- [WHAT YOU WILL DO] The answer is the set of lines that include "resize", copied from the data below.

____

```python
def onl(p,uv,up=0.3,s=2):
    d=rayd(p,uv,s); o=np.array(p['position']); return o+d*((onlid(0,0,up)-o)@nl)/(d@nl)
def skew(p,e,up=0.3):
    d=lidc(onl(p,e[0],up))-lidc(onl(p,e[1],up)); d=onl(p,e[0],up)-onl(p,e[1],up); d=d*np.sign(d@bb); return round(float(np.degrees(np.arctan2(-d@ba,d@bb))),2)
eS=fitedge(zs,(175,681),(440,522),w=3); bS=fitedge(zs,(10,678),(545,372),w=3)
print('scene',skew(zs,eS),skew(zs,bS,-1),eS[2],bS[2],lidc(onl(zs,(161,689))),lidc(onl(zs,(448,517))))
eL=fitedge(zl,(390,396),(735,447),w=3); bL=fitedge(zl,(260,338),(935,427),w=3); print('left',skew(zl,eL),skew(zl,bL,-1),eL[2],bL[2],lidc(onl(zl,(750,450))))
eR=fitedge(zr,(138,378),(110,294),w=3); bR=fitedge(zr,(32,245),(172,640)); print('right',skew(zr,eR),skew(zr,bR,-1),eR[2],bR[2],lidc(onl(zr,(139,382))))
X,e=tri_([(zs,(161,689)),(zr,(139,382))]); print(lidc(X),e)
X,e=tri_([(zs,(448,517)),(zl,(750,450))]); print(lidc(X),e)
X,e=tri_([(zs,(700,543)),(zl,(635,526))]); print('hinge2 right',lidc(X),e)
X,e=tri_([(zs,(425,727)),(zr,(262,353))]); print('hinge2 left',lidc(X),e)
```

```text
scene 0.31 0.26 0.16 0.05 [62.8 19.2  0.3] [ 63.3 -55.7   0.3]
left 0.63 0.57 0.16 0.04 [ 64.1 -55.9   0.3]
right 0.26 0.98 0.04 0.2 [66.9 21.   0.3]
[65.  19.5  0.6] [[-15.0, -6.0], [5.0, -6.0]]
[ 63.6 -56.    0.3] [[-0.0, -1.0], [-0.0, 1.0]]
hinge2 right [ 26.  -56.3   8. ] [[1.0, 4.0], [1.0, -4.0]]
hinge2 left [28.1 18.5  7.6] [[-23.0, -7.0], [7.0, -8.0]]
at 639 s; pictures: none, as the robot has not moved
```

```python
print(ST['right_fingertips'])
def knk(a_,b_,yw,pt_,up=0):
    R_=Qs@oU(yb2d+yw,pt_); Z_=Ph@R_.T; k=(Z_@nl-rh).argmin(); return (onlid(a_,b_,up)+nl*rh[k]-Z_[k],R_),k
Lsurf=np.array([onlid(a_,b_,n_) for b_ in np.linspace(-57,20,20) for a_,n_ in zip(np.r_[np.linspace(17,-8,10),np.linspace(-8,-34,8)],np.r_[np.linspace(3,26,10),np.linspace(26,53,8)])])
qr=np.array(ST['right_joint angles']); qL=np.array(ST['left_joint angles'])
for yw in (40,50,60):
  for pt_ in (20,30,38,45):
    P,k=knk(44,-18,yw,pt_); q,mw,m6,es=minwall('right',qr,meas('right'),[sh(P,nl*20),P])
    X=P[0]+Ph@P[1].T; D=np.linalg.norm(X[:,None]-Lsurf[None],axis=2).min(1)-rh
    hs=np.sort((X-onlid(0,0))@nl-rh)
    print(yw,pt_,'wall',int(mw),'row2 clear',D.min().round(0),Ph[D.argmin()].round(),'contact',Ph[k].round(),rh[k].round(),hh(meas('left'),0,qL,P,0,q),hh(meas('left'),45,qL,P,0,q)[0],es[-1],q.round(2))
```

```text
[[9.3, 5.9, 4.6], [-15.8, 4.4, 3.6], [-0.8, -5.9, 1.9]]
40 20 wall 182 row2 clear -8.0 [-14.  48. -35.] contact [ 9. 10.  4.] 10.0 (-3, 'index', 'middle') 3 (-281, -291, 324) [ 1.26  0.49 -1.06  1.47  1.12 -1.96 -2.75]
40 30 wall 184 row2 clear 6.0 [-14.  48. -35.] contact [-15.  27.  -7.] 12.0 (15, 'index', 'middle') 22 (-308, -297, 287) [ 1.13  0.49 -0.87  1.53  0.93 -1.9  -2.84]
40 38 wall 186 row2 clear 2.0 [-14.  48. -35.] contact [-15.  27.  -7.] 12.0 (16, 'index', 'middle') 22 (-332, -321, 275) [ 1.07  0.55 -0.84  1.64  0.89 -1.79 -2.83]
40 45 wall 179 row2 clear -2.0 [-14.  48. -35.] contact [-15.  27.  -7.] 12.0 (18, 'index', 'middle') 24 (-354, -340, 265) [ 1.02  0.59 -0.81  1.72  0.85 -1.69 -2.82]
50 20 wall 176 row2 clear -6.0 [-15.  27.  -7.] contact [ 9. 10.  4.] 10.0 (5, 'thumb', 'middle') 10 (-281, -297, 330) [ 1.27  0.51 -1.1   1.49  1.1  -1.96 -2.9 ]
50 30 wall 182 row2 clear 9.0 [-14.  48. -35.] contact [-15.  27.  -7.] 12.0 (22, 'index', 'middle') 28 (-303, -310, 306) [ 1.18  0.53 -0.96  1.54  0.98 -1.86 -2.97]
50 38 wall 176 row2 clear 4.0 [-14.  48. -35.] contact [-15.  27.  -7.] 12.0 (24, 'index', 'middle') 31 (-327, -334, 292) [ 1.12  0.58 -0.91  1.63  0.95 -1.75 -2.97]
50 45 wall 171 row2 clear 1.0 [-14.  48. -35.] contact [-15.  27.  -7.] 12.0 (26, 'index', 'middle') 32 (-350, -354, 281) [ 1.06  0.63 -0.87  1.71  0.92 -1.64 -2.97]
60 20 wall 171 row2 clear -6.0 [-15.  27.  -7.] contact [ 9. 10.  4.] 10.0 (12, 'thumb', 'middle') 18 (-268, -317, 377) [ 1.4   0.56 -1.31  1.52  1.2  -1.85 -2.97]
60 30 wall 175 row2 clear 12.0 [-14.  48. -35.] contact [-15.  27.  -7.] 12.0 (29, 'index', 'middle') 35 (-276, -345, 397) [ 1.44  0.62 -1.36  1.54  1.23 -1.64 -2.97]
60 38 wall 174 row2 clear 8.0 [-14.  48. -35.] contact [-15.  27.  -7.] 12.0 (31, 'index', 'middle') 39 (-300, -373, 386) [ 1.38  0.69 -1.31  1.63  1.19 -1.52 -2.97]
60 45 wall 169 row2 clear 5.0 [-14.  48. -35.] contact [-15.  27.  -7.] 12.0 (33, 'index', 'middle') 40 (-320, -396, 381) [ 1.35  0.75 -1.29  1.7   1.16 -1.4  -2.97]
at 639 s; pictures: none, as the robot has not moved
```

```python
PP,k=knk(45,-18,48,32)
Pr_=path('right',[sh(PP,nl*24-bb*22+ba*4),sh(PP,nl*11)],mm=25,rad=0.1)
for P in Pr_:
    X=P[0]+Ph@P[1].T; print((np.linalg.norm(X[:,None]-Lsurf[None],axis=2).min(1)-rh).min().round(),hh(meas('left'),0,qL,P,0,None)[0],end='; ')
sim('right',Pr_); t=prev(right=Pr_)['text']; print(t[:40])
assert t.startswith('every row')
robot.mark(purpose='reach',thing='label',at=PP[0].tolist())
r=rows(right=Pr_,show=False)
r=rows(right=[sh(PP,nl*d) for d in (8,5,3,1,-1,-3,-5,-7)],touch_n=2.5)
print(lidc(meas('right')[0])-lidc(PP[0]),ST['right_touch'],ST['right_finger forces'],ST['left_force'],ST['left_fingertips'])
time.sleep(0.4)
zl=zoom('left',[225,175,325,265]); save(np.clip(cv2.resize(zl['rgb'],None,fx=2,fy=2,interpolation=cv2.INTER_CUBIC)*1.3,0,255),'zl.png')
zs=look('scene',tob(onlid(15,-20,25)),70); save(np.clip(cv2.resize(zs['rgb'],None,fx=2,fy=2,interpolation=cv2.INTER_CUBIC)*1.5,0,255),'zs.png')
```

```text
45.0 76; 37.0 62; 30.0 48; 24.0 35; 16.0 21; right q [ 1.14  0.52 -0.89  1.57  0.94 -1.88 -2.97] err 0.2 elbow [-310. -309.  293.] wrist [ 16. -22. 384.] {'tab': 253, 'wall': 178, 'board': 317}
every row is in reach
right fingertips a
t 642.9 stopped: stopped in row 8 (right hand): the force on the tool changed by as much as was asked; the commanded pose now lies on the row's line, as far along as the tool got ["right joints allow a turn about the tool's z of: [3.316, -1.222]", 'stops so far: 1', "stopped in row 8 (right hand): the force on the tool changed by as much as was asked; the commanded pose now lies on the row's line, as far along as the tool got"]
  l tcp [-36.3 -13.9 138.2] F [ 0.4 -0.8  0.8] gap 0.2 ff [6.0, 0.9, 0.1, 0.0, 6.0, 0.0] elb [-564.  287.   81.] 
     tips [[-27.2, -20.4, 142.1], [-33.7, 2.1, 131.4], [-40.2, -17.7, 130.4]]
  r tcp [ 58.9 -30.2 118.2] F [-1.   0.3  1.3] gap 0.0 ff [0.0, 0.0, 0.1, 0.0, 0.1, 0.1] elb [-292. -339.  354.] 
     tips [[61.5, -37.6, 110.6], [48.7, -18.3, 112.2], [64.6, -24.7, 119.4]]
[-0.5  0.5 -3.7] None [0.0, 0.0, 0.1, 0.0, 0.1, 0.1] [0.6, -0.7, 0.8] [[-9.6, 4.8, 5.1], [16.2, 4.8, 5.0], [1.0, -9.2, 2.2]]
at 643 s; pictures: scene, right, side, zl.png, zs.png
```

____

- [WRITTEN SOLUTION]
zl=zoom('left',[225,175,325,265]); save(np.clip(cv2.resize(zl['rgb'],None,fx=2,fy=2,interpolation=cv2.INTER_CUBIC)*1.3,0,255),'zl.png')
zs=look('scene',tob(onlid(15,-20,25)),70); save(np.clip(cv2.resize(zs['rgb'],None,fx=2,fy=2,interpolation=cv2.INTER_CUBIC)*1.5,0,255),'zs.png')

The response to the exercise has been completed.